The answer, I think, lies in one word: the Holocaust. The reality of the Holocaust was conveyed to Western audiences and leaders in the newsreels, universally screened in movie theaters before feature presentations, which depicted the liberation of the extermination and concentration camps by Allied troops. It was the piles of bodies, unincinerated and unburied, and the masses of emaciated survivors at Bergen-Belsen and Buchenwald that brought home, on both sides of the Atlantic, what had happened, and this translated into empathy and support for Jewish statehood.

Moreover, incidents like the saga of the SS Exodus in July 1947, when British sailors and marines violently boarded and took control of a Haganah ship crammed with Holocaust survivors on their way to Palestine, and then re-deported these “illegals” back to Europe, could not have failed to move hearts and minds. Indeed, as the British took the Jewish dead and wounded off the boat in Haifa harbor, representatives of UNSCOP, the UN’s Special Committee on Palestine, looked on—and then recommended partition. A few weeks later, the committee’s recommendation was translated into UN General Assembly Resolution 181.

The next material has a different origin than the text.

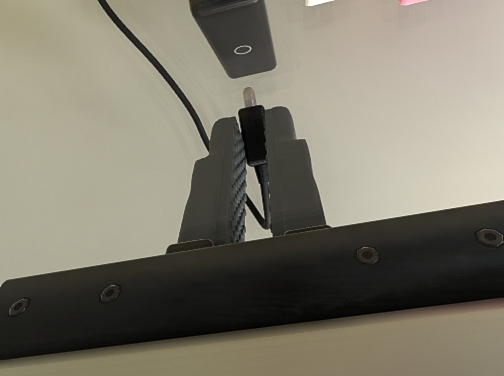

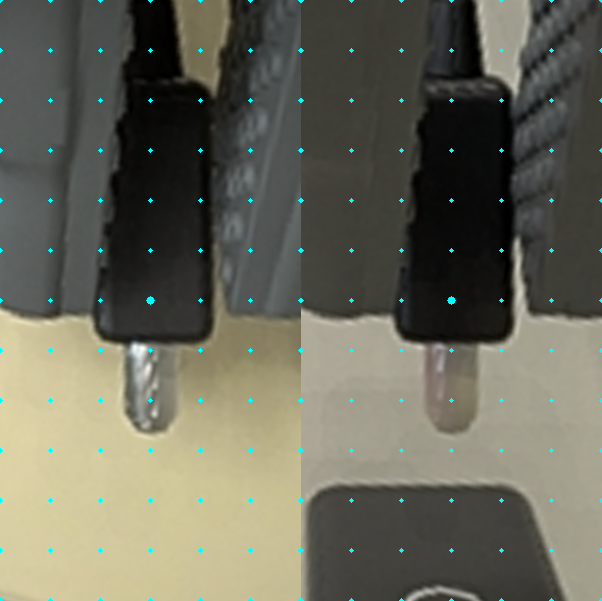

In addition, many non-Jewish Europeans had at least partly endured the horrors meted out by the Nazis to conquered and partly-conquered peoples during the war years, and shared a sense of suffering with the Jews. Such was the case in the French cabinet that, in late November 1947, eventually resolved to vote “aye”: the key figures (Prime Minister Robert Schuman, René Mayer, Daniel Mayer, Jules Moch, and Maurice Couve de Murville) had all been in the Resistance or the Free French hierarchy in London and the African colonies.

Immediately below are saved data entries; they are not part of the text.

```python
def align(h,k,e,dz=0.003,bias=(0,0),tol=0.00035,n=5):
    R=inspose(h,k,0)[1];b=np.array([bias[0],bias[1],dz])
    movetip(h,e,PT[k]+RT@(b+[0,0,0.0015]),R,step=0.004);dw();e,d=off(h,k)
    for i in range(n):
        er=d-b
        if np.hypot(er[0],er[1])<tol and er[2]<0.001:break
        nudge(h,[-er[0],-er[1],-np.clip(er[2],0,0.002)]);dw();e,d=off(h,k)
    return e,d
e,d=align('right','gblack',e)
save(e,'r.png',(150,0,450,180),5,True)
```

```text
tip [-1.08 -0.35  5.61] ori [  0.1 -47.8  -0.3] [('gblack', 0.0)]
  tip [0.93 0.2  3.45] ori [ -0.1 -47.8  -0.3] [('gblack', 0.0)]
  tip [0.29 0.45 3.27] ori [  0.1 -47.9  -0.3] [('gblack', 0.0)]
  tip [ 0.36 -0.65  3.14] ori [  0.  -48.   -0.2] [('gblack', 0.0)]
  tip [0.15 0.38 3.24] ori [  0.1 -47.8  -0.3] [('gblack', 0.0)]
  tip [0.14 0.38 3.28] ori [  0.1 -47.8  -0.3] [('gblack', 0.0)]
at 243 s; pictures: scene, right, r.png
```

Such was the case, too, in Gromyko’s May 1947 UN speech, quoted by Kramer. Stalin may have been—was—an anti-Semite. But others, who advised him, may have had some influence, too—though Stalin’s decision likely was driven primarily by his anti-British calculations.

But in the end and above all else, as one historian, Michael Cohen, has put it, the UNGA vote was “Western civilization’s gesture of repentance for the Holocaust . . . the repayment of a debt owed by those nations that realized that they might have done more to prevent or at least limit the scale of Jewish tragedy during World War II.” Perhaps the almost 2,000 years of Christian persecution of the Jews that preceded the Holocaust also played a part here.

 

One final question is raised by Kramer’s piece. He seems to imply that the partition vote was crucial to Israel’s emergence. I’m not so sure. It was certainly important to Israel’s swift acceptance among the comity of nations during the ensuing decade, and to its future diplomatic well-being and foreign relations. But its birth and existence? The simple answer is probably “no.”

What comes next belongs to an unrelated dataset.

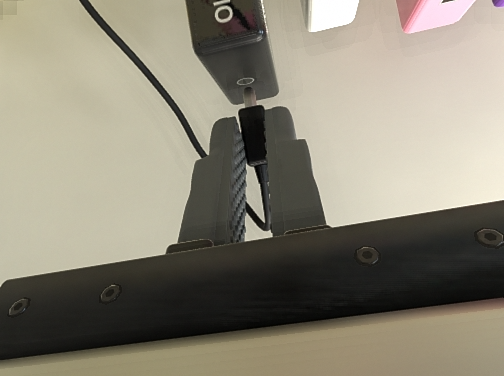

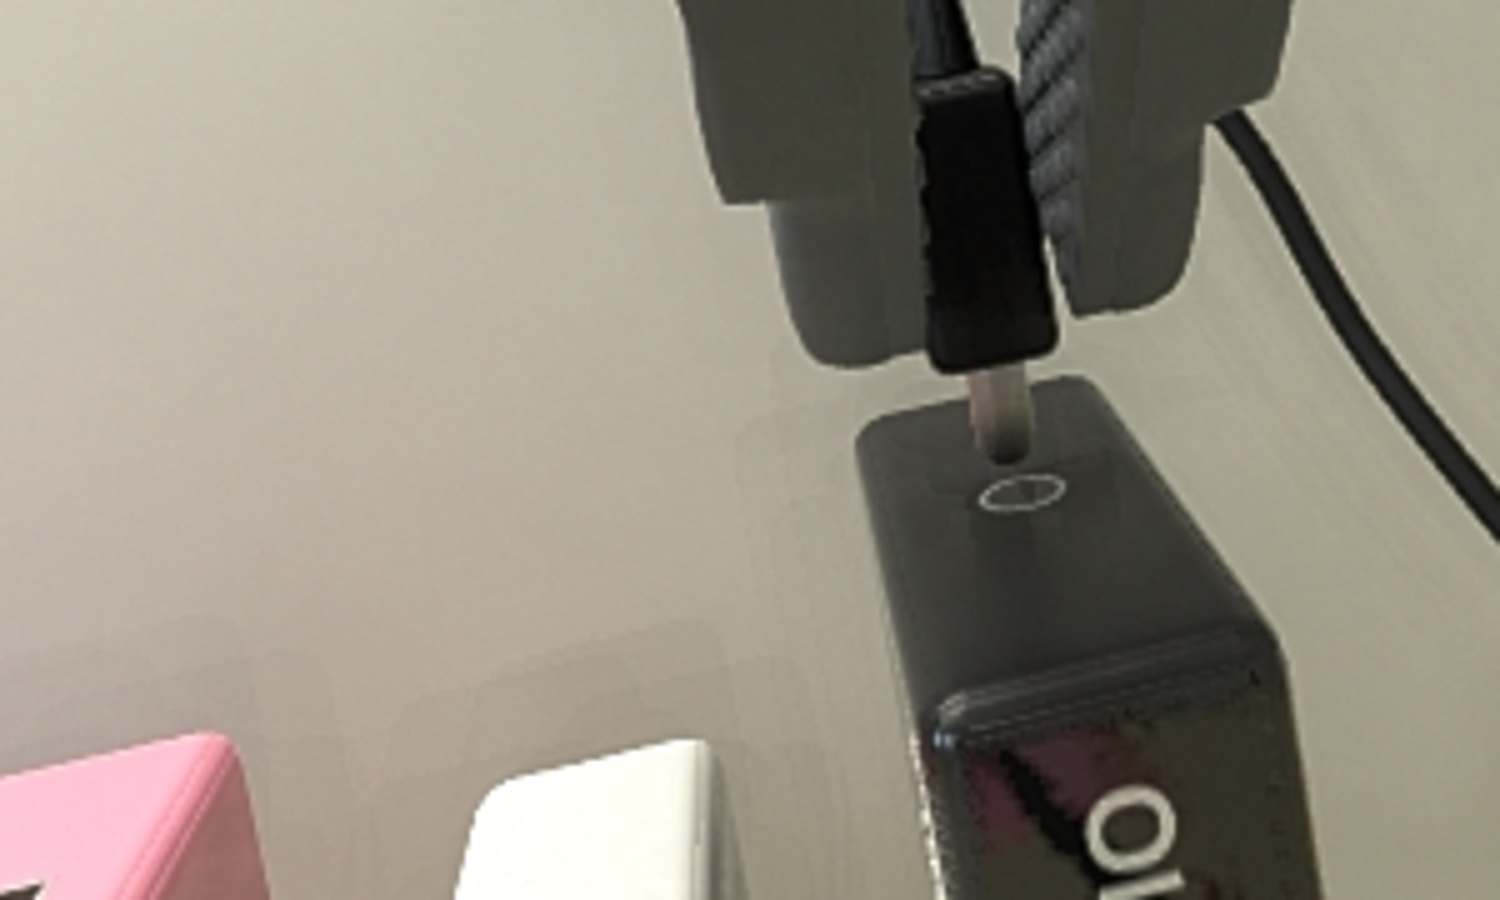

In all likelihood, the state would have arisen, in 1948 or a year or two later, whatever the UN had decided or failed to decide in November 1947. It arose because the yishuv had, for decades, prepared itself, psychologically and institutionally, for that day, because it had achieved a critical developmental and demographic mass that was—and proved to be—sufficient to establish a Jewish state, and because its armed forces (yes, with the important help of the Moscow-approved Czech arms shipments in the crucial months of April through June 1948) were able to beat the disorganized Palestinian Arab militias and then the Arab armies that invaded Palestine.

To all of this, the Holocaust had provided the immediate and necessary impetus and energy.